Demande anticipée d’AMM
Une demande anticipée d’AMM est une demande émanant d’une personne qui ne cherche pas à obtenir une AMM tout de suite, mais qui souhaite prendre les devants au cas où elle perdrait sa capacité à consentir. Les personnes qui ne sont pas en situation de handicap ont parfois des croyances erronées sur la qualité de vie lorsqu’on est porteur d’un handicap. Il leur est donc difficile d’imaginer et d’évaluer la douleur future. Les personnes en situation de handicap considèrent souvent que leur qualité de vie est similaire à celle des personnes qui ne sont pas en situation de handicap. Les personnes qui ne sont pas en situation de handicap ont tendance à considérer la qualité de vie des personnes en situation de handicap comme inférieure à la leur. La demande anticipée d’AMM ne devrait pas être étendue pour permettre à une personne de consentir à l’AMM pour quelqu’un d’autre, car ces décisions seraient fondées sur des stéréotypes et des stigmates sur la vie avec un handicap.
Maladie mentale en AMM
La loi canadienne permettra aux personnes atteintes d’une maladie mentale d’accéder à l’AMM à partir de mars 2023. Les personnes atteintes d’une maladie mentale présentent des vulnérabilités uniques liées à leur maladie. Par exemple : les conditions sociales qui entourent la maladie mentale et le fait que les pensées suicidaires ont tendance à être un symptôme de la maladie mentale elle-même. En raison de ces vulnérabilités, la maladie mentale devrait être exclue des catégories admissibles à l’AMM.
Ces vulnérabilités sont encore plus grandes pour les personnes ayant une déficience intellectuelle ET une maladie mentale. Elles ont plus de mal à trouver du soutien et à être diagnostiquées. Elles risquent d’être surmédicalisées et placées en institution. Cela augmente le risque qu’une personne demande une AMM, même si son état est traitable. Nous avons demandé au Comité de discuter davantage de cette question. Nous voulons qu’il s’attache à combler les lacunes en matière de soins de santé mentale pour toutes les personnes au Canada, y compris celles qui ont une déficience intellectuelle.
Soins palliatifs ou AMM
Au Canada, le soutien en matière de soins palliatifs est inadéquat, sous-financé et peu accessible, contrairement à l’AMM. Le Comité doit prendre en compte l’état des soins palliatifs au Canada et leurs effets sur les personnes en situation de handicap.

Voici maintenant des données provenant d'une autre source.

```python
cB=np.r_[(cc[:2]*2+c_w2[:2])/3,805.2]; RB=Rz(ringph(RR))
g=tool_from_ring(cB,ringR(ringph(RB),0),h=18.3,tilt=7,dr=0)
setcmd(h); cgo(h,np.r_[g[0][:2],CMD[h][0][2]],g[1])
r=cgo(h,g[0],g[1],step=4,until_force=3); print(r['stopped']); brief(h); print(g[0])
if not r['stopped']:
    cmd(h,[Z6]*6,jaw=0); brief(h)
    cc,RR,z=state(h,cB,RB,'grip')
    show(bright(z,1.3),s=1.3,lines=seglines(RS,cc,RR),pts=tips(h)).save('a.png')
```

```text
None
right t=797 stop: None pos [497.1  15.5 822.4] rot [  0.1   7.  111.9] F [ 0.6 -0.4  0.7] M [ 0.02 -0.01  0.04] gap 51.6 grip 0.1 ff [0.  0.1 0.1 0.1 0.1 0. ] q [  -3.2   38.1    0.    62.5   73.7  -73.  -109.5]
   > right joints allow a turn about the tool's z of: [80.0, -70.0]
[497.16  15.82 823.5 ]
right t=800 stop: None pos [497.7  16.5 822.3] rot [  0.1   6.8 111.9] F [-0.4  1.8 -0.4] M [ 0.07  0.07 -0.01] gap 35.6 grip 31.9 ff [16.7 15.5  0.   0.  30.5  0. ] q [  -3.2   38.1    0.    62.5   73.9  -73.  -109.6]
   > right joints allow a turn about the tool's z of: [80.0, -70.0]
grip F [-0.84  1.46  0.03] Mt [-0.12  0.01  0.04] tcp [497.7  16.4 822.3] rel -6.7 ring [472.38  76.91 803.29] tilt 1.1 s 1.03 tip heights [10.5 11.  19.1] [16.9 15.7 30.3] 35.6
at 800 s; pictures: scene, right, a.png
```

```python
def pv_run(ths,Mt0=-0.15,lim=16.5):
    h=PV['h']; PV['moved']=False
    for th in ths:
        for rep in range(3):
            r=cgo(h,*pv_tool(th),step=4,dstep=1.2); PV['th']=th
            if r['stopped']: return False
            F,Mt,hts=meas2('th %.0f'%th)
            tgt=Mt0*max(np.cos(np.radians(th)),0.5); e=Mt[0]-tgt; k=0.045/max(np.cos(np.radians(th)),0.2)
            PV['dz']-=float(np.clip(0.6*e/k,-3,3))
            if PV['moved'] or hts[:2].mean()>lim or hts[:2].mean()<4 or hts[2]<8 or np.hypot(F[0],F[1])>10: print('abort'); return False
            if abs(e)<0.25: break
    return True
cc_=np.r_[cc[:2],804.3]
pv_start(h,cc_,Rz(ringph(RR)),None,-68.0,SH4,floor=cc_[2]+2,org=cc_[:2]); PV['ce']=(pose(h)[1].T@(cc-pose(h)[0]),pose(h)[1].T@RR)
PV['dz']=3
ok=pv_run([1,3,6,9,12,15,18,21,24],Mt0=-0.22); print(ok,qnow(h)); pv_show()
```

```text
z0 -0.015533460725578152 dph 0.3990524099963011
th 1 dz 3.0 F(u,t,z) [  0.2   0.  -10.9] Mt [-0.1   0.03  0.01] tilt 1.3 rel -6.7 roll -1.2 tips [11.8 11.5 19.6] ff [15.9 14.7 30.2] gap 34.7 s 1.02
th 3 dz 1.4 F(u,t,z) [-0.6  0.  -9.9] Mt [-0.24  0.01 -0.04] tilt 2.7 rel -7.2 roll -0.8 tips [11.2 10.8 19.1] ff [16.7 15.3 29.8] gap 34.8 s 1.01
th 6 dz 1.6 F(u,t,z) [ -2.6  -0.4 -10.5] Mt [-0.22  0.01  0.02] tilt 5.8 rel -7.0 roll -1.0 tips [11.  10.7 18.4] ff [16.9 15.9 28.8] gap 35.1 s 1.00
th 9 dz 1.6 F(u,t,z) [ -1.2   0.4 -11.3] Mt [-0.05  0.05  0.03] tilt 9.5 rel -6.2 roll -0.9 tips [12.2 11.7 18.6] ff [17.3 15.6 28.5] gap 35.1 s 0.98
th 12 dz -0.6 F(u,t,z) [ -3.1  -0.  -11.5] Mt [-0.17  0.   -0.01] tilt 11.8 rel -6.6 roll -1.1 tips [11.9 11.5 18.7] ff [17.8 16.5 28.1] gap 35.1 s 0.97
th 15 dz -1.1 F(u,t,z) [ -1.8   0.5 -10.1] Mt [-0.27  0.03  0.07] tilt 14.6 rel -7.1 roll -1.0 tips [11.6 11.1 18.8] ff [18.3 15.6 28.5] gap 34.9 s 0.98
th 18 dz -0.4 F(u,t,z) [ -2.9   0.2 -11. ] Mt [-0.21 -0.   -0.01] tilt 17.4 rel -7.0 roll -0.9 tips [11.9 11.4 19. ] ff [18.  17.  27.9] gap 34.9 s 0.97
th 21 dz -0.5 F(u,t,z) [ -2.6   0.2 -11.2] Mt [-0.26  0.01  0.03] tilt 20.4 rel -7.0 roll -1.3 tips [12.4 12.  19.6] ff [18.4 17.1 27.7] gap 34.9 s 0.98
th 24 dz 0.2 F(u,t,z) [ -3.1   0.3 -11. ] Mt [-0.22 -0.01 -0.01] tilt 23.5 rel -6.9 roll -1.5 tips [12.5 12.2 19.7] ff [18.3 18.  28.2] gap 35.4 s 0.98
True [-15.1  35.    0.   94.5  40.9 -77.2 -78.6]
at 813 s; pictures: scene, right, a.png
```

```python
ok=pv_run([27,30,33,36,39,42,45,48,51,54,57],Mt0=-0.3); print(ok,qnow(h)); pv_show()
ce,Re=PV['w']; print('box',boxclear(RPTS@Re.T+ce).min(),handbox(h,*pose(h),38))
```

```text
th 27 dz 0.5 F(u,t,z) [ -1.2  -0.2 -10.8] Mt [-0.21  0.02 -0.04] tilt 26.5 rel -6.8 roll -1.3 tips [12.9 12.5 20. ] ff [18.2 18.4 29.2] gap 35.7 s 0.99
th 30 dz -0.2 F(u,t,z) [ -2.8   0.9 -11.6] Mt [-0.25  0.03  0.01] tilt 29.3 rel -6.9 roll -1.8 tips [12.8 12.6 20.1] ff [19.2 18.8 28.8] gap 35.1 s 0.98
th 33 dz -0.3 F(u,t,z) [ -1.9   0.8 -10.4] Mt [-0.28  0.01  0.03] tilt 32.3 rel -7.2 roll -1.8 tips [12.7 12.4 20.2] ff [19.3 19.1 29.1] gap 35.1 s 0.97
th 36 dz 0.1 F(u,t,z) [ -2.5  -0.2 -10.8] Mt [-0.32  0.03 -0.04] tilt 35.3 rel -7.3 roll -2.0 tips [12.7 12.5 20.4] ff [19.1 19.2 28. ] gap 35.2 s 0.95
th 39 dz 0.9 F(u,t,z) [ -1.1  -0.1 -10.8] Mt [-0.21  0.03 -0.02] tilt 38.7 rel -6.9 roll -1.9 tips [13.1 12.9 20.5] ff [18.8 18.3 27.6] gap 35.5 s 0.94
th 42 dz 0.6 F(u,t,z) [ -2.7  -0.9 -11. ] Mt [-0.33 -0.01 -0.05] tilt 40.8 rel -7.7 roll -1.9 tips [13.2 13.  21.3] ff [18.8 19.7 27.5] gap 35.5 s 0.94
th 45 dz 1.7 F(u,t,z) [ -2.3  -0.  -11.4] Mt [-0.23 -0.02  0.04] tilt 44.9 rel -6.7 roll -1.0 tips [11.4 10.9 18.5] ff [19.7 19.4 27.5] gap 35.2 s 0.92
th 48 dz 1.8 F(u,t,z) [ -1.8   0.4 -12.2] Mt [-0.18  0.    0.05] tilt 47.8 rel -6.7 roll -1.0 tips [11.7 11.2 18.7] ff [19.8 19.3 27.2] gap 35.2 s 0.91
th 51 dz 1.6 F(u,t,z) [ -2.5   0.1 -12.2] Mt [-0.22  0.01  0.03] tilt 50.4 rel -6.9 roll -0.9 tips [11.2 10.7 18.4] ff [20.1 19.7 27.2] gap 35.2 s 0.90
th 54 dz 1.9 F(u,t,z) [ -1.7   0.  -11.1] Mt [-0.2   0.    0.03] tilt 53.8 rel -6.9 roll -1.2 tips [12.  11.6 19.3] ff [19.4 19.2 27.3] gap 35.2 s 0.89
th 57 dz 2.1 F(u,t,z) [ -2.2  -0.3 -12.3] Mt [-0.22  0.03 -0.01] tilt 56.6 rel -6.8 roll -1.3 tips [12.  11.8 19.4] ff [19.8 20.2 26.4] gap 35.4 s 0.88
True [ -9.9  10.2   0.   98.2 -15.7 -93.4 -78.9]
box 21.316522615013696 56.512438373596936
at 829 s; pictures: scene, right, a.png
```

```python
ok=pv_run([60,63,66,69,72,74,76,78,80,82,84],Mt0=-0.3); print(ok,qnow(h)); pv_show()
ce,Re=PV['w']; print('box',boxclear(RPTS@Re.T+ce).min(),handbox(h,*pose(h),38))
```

Le système canadien de surveillance de l’AMM doit être considérablement amélioré. Selon nous, le gouvernement devrait faire une étude sur les soins palliatifs et les autres supports pour les personnes en situation de handicap. Cela devrait être une priorité. Il devrait recueillir les rapports des patient(e)s en situation de handicap sur les soins qu’ils et elles reçoivent et leurs effets. Cela permettrait de déterminer si les personnes en situation de handicap font l’objet de pressions, de contraintes ou de persuasions pour se tourner vers l’AMM.
Inclusion Canada est extrêmement préoccupé par la législation actuelle entourant l’AMM et par les conséquences potentiellement négatives que cela pourrait avoir sur les personnes en situation de handicap si la législation est étendue. Notre combat contre l’AMM n’est pas terminé.